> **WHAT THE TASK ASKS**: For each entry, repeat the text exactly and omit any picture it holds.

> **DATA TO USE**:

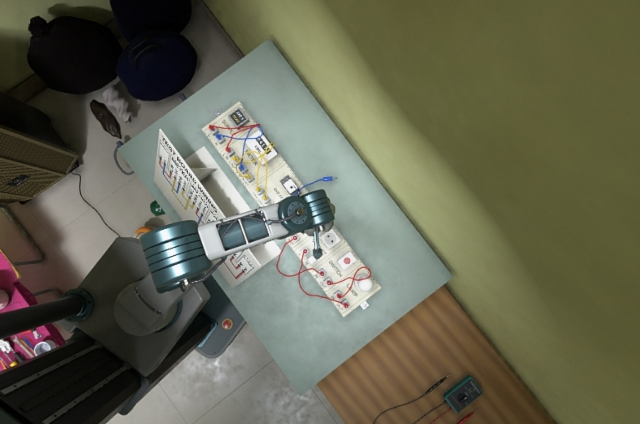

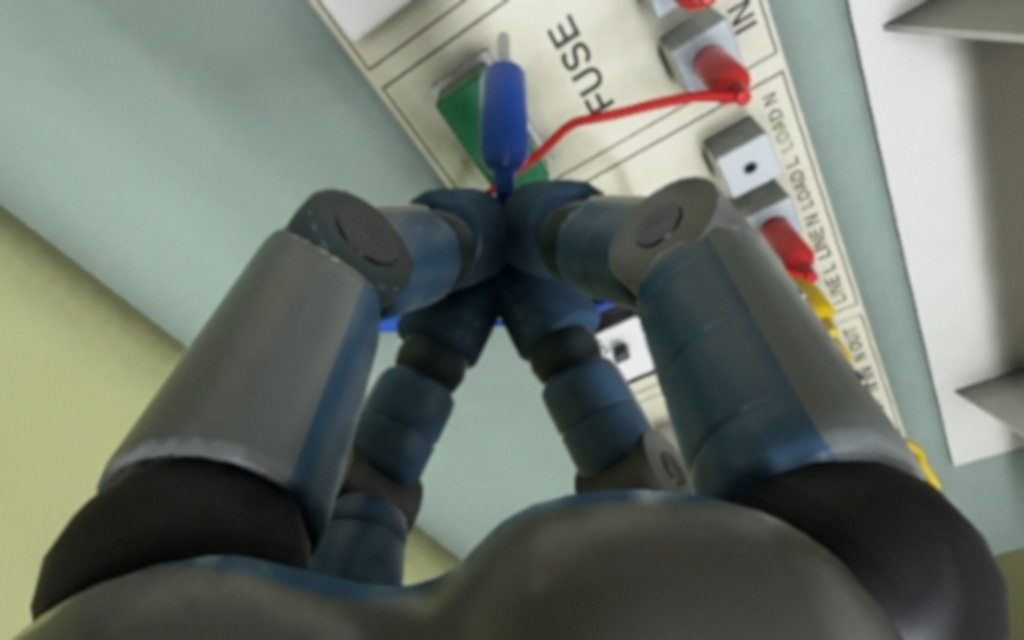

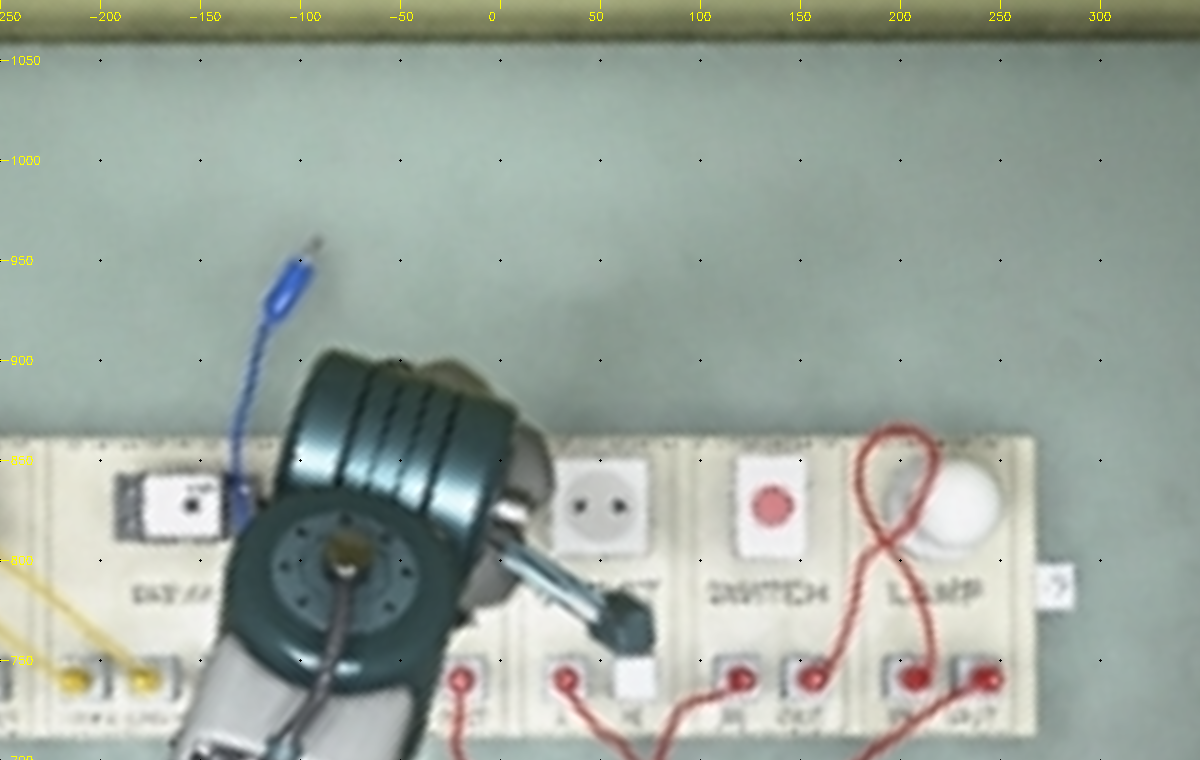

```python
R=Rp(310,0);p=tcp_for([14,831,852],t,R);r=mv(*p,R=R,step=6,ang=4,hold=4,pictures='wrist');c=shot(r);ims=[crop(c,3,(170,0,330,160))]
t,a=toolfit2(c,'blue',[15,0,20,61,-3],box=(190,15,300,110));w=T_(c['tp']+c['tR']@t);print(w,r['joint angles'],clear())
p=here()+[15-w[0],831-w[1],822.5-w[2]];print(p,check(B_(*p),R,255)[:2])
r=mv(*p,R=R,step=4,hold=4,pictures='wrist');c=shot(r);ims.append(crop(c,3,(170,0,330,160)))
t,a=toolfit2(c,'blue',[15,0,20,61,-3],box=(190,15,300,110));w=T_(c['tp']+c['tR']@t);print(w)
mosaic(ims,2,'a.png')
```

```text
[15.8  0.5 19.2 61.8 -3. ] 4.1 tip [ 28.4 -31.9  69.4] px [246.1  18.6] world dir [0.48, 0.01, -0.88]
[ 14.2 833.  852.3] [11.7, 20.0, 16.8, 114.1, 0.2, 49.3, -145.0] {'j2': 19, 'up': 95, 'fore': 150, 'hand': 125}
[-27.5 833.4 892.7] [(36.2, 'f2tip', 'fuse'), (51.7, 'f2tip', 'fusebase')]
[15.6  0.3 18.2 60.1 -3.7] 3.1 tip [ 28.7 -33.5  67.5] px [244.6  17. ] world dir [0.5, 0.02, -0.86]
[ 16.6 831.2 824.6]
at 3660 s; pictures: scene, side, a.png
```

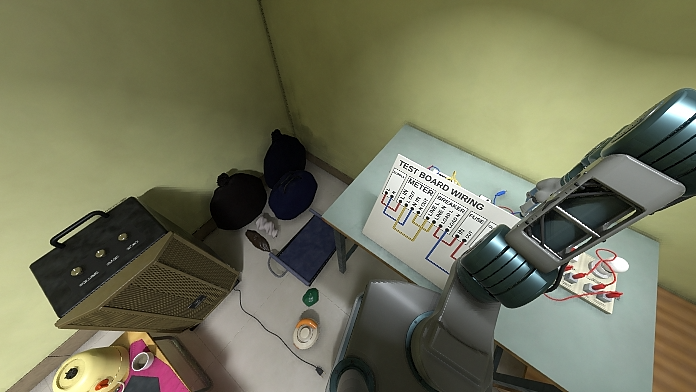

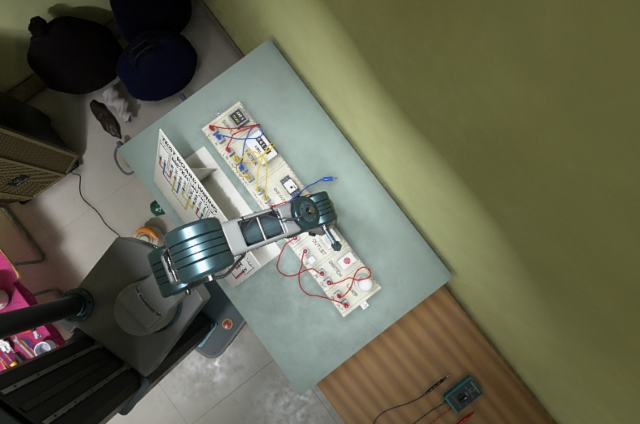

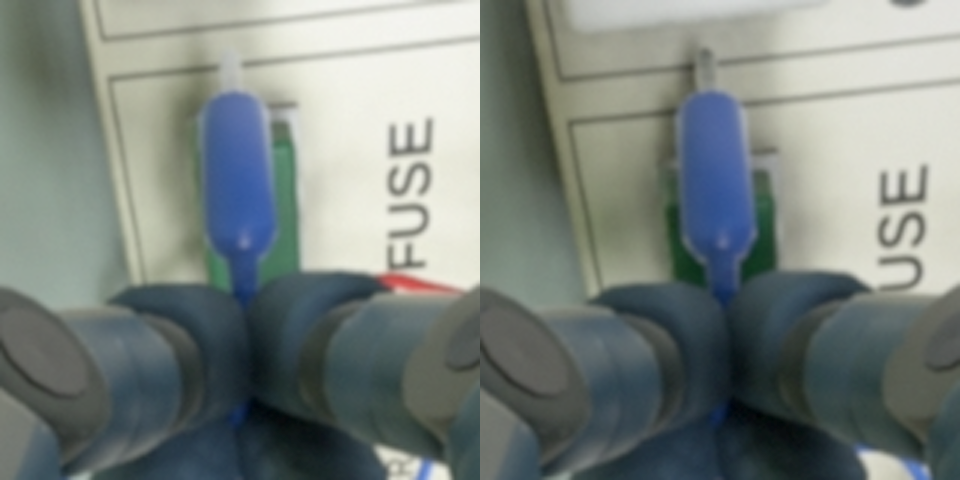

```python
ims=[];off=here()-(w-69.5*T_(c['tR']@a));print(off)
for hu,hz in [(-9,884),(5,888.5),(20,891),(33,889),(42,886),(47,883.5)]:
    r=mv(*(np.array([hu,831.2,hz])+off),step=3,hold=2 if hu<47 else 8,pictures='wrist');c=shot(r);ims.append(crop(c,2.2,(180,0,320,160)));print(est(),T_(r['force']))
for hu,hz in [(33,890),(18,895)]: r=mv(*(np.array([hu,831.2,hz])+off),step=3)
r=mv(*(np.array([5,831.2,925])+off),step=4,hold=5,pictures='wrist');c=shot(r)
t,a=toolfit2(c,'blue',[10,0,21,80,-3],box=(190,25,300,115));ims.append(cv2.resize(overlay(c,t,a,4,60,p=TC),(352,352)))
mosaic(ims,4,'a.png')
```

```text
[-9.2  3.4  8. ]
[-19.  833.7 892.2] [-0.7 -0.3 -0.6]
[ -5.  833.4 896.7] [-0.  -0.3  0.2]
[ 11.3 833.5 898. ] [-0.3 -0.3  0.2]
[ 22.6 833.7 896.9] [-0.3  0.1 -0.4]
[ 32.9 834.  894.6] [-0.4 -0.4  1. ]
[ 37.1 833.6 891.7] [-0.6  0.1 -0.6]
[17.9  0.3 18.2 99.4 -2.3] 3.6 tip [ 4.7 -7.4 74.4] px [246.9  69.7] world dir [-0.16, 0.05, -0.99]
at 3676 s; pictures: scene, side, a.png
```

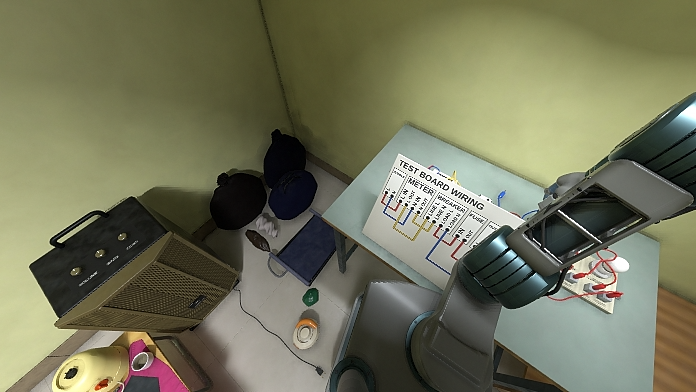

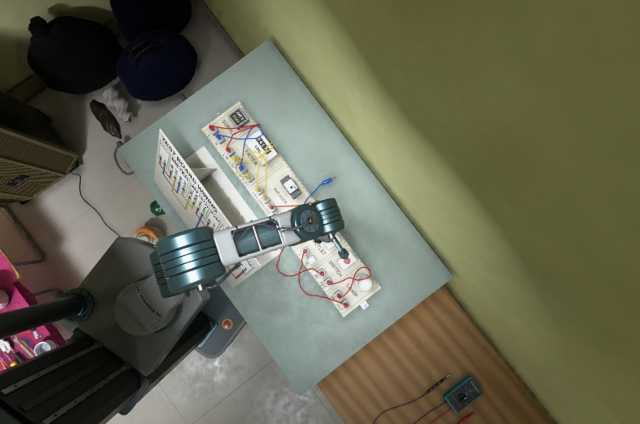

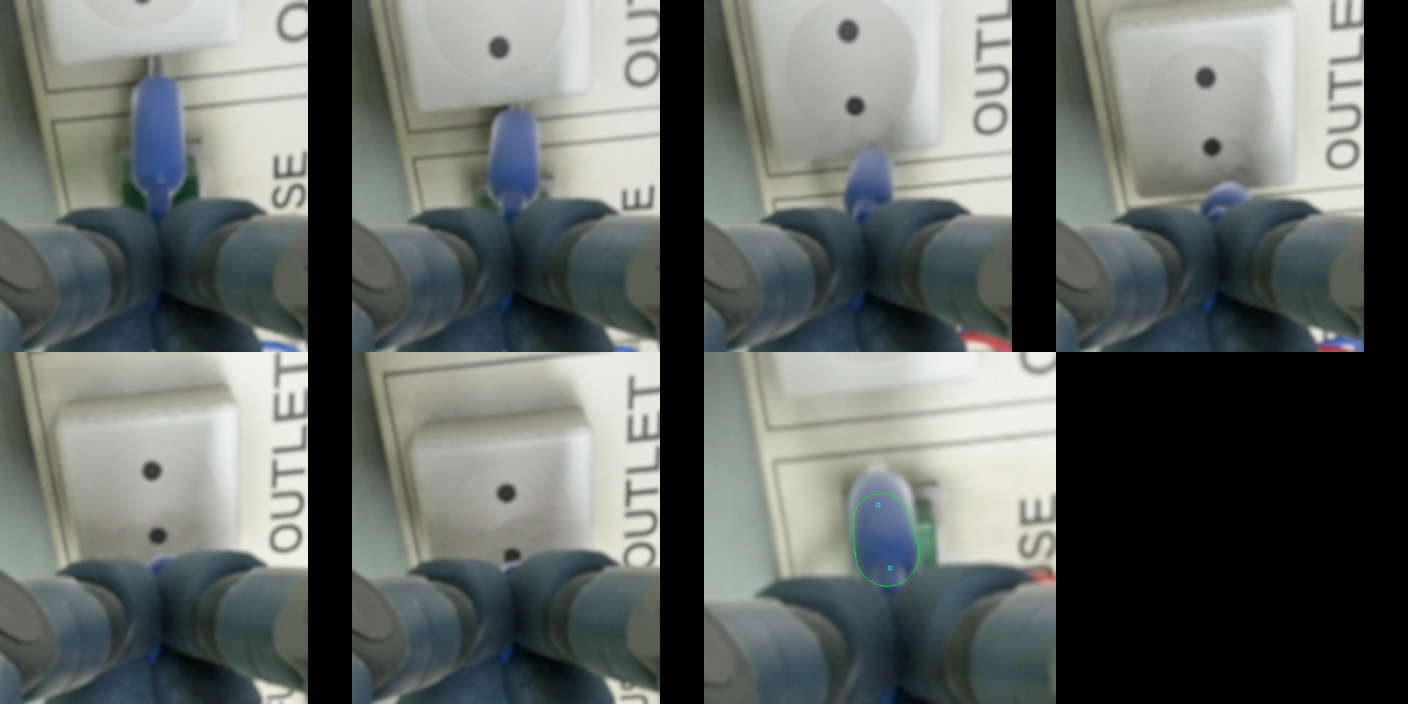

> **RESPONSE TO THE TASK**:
```python
R=Rp(310,0);p=tcp_for([14,831,852],t,R);r=mv(*p,R=R,step=6,ang=4,hold=4,pictures='wrist');c=shot(r);ims=[crop(c,3,(170,0,330,160))]
t,a=toolfit2(c,'blue',[15,0,20,61,-3],box=(190,15,300,110));w=T_(c['tp']+c['tR']@t);print(w,r['joint angles'],clear())
p=here()+[15-w[0],831-w[1],822.5-w[2]];print(p,check(B_(*p),R,255)[:2])
r=mv(*p,R=R,step=4,hold=4,pictures='wrist');c=shot(r);ims.append(crop(c,3,(170,0,330,160)))
t,a=toolfit2(c,'blue',[15,0,20,61,-3],box=(190,15,300,110));w=T_(c['tp']+c['tR']@t);print(w)
mosaic(ims,2,'a.png')
```

```text
[15.8  0.5 19.2 61.8 -3. ] 4.1 tip [ 28.4 -31.9  69.4] px [246.1  18.6] world dir [0.48, 0.01, -0.88]
[ 14.2 833.  852.3] [11.7, 20.0, 16.8, 114.1, 0.2, 49.3, -145.0] {'j2': 19, 'up': 95, 'fore': 150, 'hand': 125}
[-27.5 833.4 892.7] [(36.2, 'f2tip', 'fuse'), (51.7, 'f2tip', 'fusebase')]
[15.6  0.3 18.2 60.1 -3.7] 3.1 tip [ 28.7 -33.5  67.5] px [244.6  17. ] world dir [0.5, 0.02, -0.86]
[ 16.6 831.2 824.6]
at 3660 s; pictures: scene, side, a.png
```




```python
ims=[];off=here()-(w-69.5*T_(c['tR']@a));print(off)
for hu,hz in [(-9,884),(5,888.5),(20,891),(33,889),(42,886),(47,883.5)]:
    r=mv(*(np.array([hu,831.2,hz])+off),step=3,hold=2 if hu<47 else 8,pictures='wrist');c=shot(r);ims.append(crop(c,2.2,(180,0,320,160)));print(est(),T_(r['force']))
for hu,hz in [(33,890),(18,895)]: r=mv(*(np.array([hu,831.2,hz])+off),step=3)
r=mv(*(np.array([5,831.2,925])+off),step=4,hold=5,pictures='wrist');c=shot(r)
t,a=toolfit2(c,'blue',[10,0,21,80,-3],box=(190,25,300,115));ims.append(cv2.resize(overlay(c,t,a,4,60,p=TC),(352,352)))
mosaic(ims,4,'a.png')
```

```text
[-9.2  3.4  8. ]
[-19.  833.7 892.2] [-0.7 -0.3 -0.6]
[ -5.  833.4 896.7] [-0.  -0.3  0.2]
[ 11.3 833.5 898. ] [-0.3 -0.3  0.2]
[ 22.6 833.7 896.9] [-0.3  0.1 -0.4]
[ 32.9 834.  894.6] [-0.4 -0.4  1. ]
[ 37.1 833.6 891.7] [-0.6  0.1 -0.6]
[17.9  0.3 18.2 99.4 -2.3] 3.6 tip [ 4.7 -7.4 74.4] px [246.9  69.7] world dir [-0.16, 0.05, -0.99]
at 3676 s; pictures: scene, side, a.png
```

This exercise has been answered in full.